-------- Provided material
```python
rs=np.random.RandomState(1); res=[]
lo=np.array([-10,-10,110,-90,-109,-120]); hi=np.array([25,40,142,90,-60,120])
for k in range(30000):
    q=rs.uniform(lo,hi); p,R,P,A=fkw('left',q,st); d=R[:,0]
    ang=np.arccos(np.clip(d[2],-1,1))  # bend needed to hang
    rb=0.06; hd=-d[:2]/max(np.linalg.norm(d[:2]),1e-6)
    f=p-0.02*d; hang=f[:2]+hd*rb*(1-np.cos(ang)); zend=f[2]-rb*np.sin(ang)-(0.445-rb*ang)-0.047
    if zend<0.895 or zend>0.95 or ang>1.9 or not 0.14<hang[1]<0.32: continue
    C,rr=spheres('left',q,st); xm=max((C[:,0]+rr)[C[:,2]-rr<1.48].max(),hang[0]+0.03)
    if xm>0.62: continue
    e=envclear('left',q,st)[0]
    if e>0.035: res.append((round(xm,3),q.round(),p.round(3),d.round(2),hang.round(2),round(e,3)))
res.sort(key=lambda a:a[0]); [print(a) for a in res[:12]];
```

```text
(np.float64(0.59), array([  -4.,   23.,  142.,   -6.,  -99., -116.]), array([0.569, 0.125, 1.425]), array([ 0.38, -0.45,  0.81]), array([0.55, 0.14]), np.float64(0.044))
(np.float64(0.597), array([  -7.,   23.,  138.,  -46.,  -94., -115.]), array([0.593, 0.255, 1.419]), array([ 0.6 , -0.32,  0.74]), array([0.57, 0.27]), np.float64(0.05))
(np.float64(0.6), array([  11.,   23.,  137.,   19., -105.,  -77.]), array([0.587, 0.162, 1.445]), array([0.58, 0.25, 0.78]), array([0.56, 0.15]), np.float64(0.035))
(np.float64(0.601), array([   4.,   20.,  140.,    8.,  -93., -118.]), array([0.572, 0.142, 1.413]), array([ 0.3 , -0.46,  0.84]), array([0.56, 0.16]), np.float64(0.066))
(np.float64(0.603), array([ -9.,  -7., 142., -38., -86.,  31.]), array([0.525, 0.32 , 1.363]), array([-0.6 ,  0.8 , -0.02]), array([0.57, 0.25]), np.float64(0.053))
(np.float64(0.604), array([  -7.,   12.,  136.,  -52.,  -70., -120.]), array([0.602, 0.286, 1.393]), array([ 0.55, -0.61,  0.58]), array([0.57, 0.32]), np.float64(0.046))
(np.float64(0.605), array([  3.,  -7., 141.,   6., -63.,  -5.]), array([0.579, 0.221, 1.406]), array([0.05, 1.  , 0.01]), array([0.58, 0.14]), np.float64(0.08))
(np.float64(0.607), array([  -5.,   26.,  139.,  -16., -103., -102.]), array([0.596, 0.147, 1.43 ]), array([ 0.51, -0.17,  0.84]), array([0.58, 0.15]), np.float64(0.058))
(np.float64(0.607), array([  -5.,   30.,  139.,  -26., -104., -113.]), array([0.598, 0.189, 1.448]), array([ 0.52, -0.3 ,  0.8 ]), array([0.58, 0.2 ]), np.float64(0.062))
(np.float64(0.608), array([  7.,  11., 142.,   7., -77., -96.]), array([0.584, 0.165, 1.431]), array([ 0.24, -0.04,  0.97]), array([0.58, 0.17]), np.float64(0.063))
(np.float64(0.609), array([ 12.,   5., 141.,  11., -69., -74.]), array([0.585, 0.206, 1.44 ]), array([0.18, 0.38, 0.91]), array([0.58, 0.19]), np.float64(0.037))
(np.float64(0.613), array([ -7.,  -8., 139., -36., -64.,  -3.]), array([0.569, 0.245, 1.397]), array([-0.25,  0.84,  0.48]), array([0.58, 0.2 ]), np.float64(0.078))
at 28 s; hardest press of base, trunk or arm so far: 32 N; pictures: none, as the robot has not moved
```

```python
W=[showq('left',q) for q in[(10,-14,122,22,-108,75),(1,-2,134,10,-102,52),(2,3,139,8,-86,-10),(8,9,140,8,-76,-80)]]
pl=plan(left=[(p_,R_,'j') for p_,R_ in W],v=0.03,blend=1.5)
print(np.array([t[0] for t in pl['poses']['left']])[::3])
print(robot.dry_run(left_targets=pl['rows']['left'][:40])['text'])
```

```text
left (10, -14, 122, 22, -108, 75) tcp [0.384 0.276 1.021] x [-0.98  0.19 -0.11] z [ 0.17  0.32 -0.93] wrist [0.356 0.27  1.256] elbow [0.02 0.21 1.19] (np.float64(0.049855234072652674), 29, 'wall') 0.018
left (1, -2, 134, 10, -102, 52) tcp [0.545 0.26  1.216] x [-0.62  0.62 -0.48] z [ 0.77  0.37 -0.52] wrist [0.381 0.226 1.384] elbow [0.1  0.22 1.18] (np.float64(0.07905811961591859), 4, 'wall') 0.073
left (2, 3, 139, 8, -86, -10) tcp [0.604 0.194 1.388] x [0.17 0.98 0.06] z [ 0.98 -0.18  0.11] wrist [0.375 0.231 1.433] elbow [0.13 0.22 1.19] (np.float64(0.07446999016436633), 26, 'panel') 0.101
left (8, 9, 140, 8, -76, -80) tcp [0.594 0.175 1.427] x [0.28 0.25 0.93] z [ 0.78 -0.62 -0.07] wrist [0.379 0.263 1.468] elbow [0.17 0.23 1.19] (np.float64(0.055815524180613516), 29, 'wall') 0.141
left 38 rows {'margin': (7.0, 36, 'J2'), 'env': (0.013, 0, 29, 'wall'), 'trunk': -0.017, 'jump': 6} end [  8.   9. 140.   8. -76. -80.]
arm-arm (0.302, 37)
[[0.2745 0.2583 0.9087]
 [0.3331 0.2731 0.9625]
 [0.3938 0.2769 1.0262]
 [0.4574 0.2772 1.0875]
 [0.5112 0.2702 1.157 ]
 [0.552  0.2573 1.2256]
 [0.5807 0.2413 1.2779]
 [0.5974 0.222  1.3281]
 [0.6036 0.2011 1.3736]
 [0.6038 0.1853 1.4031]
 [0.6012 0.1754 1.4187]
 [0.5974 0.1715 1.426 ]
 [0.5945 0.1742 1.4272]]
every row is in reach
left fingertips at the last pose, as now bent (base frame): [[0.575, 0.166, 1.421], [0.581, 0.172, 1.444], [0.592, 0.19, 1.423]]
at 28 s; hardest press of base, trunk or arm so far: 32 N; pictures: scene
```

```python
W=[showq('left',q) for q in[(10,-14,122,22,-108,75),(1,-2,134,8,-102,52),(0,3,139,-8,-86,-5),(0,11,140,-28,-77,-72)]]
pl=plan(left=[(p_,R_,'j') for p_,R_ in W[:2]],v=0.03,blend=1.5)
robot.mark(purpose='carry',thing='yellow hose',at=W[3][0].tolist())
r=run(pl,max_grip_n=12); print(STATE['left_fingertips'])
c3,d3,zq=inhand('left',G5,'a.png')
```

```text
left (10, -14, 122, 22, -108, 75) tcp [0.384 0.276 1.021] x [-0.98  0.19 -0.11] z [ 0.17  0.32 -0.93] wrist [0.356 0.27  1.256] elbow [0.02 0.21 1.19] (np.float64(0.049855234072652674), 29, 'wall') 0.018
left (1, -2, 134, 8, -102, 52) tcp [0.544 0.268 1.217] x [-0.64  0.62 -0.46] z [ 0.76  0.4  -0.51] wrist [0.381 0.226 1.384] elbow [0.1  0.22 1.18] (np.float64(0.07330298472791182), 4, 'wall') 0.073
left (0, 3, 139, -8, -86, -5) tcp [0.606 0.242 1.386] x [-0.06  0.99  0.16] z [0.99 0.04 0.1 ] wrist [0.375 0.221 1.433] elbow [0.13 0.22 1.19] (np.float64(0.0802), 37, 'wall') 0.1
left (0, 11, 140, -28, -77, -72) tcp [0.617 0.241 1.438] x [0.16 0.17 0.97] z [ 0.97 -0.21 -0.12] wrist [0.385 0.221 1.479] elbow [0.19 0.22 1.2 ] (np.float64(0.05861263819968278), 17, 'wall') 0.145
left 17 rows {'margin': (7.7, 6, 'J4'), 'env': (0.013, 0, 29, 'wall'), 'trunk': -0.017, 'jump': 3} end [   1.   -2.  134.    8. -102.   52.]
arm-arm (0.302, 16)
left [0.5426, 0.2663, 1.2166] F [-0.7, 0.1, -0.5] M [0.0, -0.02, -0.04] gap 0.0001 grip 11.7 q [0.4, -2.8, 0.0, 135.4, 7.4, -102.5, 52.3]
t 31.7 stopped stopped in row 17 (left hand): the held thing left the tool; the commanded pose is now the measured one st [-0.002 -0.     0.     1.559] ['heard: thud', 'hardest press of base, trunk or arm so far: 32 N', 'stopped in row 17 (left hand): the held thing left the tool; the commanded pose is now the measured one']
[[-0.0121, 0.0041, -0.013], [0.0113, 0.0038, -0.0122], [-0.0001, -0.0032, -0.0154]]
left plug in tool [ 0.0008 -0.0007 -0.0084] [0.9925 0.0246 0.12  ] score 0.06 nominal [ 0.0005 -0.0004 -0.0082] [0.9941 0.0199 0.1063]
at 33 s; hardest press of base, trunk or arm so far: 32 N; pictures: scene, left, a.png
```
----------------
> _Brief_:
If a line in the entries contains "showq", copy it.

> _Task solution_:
W=[showq('left',q) for q in[(10,-14,122,22,-108,75),(1,-2,134,10,-102,52),(2,3,139,8,-86,-10),(8,9,140,8,-76,-80)]]
W=[showq('left',q) for q in[(10,-14,122,22,-108,75),(1,-2,134,8,-102,52),(0,3,139,-8,-86,-5),(0,11,140,-28,-77,-72)]]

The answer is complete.